Issue #2 | February 2025


Stanford's Hallucination Study: What 17% Error Rate Really Means for Your Practice

The best legal AI tools still fabricate citations one in six times. Here's how to protect yourself.


If you've been following legal AI news, you've probably heard vendors claim their tools are "hallucination-free" or have "near-perfect accuracy." Stanford's researchers decided to test those claims.

The results should change how you think about every AI-assisted research task.

The Study That Changed the Conversation

Stanford RegLab published "Hallucination-Free? Assessing the Reliability of Leading AI Legal Research Tools" in the Journal of Empirical Legal Studies—the first preregistered empirical evaluation of AI-driven legal research tools.

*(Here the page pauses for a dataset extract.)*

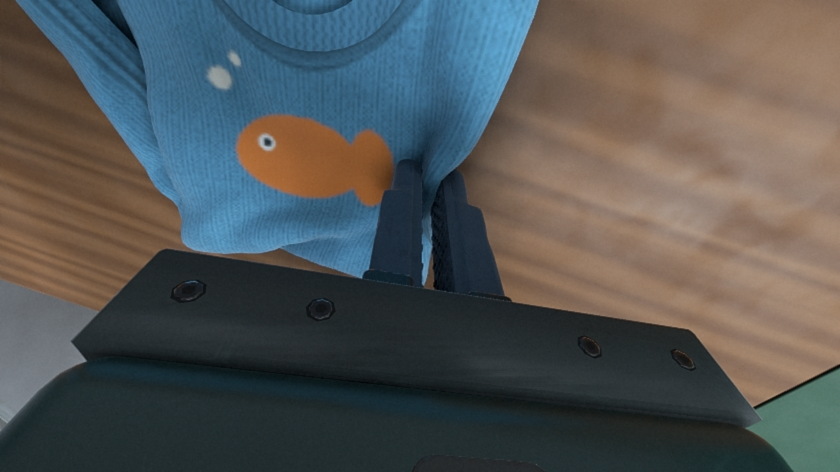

The methodology was straightforward: create realistic legal research queries, run them through the leading AI tools, then manually verify every response and citation.

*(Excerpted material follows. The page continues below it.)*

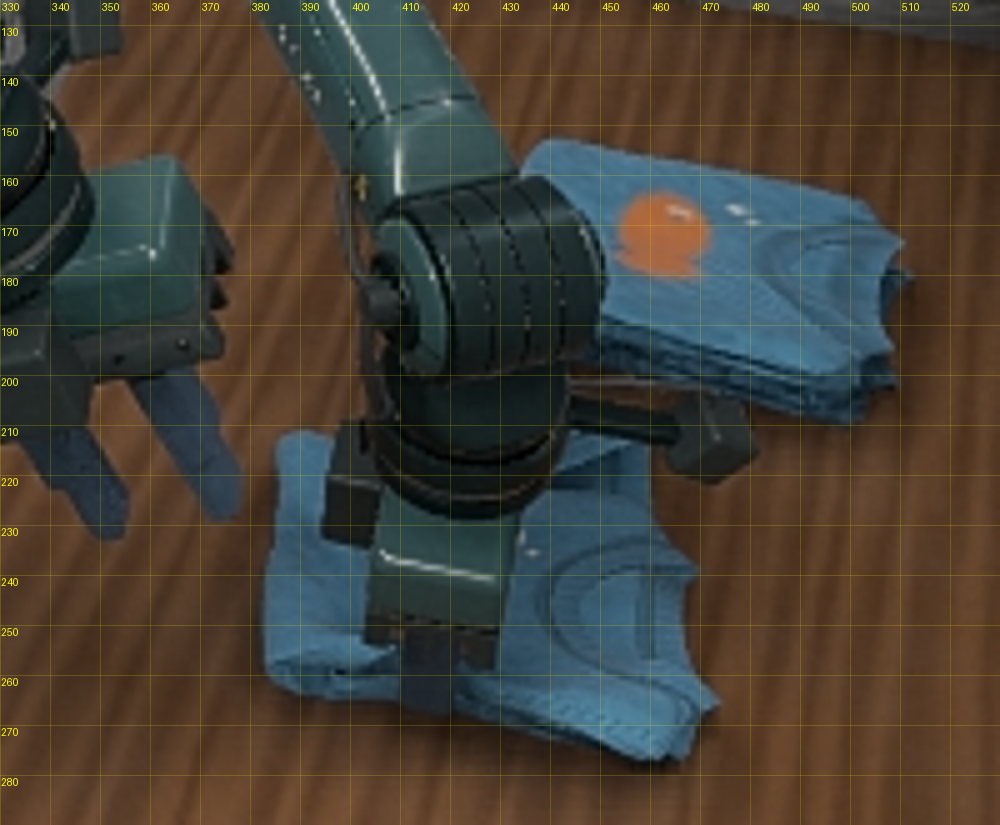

That last part—manual verification—turned out to be "extraordinarily time consuming," the researchers noted. Each response contained multiple citations, and each citation required independent verification.

What they found should give every practitioner pause.

The Numbers

Tool Hallucination Rate Accurate Responses
Lexis+ AI 17%+ 65%
Westlaw AI-Assisted Research 34%+ Not reported
Ask Practical Law AI 17%+ 18%
GPT-4 (no RAG) 69%+ Baseline comparison

Let's be clear about what these numbers mean:

Lexis+ AI, the best-performing commercial tool, hallucinates on roughly one in six queries. That's not a rounding error. That's a meaningful failure rate for a tool used in professional legal work.

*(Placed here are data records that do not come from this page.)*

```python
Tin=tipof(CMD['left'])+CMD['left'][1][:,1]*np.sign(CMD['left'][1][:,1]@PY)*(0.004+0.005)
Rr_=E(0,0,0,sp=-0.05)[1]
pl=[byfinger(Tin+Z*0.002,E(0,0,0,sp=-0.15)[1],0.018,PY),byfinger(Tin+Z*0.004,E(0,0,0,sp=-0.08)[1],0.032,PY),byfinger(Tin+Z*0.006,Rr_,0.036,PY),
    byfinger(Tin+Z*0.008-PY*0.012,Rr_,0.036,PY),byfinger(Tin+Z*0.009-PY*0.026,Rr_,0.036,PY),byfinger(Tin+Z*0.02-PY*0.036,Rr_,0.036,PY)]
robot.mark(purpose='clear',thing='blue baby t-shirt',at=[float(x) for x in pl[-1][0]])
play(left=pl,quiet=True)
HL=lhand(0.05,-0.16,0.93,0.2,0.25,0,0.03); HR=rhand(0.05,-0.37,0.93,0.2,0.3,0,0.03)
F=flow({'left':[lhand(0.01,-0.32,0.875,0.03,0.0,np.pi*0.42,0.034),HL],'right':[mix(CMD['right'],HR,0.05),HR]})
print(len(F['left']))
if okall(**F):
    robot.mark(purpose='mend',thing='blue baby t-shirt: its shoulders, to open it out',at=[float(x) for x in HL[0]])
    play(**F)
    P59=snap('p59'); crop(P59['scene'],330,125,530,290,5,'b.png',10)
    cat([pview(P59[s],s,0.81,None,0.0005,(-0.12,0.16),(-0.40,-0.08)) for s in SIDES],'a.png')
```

Westlaw's AI hallucinates at nearly double that rate—one in three queries produced incorrect or misgrounded information.

GPT-4 without legal RAG hallucinated on more than two-thirds of queries—which is why you shouldn't use general-purpose AI for legal research without extensive verification.

Two Types of Hallucinations

The Stanford team identified two distinct failure modes:

1. Incorrect Responses The AI describes the law wrong or makes factual errors. It might tell you a statute says something it doesn't, or mischaracterize a holding.

2. Misgrounded Responses The AI describes the law correctly but cites sources that don't actually support the claim. This is particularly insidious—the answer sounds right, the citation looks legitimate, but the source doesn't say what the AI claims.

Both types can end your career if they make it into a filing.

Why This Matters More Than You Think

Consider what a 17% hallucination rate means in practice:

  • 5 research queries per day = ~1 hallucinated response daily
  • 25 queries per week = 4-5 potential errors weekly
  • 100 queries per month = 17 fabrications you need to catch

Now multiply that across a firm. A 20-lawyer shop doing moderate AI-assisted research could be generating dozens of hallucinations weekly—any one of which could become a sanctions motion, malpractice claim, or bar complaint.

The Courts Are Watching

While Stanford was publishing research, lawyers were getting sanctioned.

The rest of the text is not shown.